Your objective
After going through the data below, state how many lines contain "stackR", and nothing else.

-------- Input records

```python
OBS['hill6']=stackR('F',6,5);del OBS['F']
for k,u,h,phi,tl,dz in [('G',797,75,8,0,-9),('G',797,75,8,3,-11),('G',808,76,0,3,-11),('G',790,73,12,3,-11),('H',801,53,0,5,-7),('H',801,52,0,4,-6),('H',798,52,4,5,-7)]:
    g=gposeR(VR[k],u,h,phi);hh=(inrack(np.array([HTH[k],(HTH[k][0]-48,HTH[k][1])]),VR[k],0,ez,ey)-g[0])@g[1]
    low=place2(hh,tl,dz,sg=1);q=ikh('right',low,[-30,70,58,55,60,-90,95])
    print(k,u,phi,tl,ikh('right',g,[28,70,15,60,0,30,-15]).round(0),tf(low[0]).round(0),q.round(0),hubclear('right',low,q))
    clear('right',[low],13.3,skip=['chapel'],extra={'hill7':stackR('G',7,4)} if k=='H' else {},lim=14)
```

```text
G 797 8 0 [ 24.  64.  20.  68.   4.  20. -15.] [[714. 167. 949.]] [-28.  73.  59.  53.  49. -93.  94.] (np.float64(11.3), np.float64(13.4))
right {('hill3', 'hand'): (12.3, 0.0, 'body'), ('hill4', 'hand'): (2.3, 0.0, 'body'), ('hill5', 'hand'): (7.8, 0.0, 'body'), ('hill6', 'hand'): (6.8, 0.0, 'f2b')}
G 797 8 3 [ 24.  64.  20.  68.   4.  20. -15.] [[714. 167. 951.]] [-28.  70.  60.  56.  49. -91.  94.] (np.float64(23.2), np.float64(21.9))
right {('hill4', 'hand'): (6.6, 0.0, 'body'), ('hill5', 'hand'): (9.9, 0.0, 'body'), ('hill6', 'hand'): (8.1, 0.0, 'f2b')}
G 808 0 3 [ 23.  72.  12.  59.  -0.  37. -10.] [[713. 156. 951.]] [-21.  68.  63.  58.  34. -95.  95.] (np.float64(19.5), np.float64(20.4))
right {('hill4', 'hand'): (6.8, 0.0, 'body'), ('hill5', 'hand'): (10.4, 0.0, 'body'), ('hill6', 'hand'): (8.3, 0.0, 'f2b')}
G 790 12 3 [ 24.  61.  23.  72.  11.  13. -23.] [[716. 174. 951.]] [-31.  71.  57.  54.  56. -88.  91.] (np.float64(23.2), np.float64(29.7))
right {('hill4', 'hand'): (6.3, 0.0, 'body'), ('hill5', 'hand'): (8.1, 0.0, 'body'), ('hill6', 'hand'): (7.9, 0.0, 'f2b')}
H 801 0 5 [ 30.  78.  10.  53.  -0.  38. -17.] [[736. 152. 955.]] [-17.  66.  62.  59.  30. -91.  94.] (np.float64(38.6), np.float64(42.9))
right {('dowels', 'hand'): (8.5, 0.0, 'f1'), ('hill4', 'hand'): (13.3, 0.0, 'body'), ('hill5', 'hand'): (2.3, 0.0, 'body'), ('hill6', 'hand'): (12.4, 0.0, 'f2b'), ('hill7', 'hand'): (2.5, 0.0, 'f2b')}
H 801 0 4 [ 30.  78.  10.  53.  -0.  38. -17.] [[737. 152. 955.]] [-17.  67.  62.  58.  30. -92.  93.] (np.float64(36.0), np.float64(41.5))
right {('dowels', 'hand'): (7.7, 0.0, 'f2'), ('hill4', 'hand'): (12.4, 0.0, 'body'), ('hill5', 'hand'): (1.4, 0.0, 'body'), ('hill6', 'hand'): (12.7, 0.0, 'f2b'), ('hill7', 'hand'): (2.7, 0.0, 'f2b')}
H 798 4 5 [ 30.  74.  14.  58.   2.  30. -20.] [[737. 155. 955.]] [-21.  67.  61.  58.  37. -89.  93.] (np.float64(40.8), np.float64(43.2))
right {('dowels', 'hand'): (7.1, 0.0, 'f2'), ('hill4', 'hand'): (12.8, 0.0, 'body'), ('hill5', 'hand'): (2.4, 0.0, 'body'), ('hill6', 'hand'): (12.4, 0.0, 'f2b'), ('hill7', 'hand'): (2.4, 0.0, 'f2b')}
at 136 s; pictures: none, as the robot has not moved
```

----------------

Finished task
2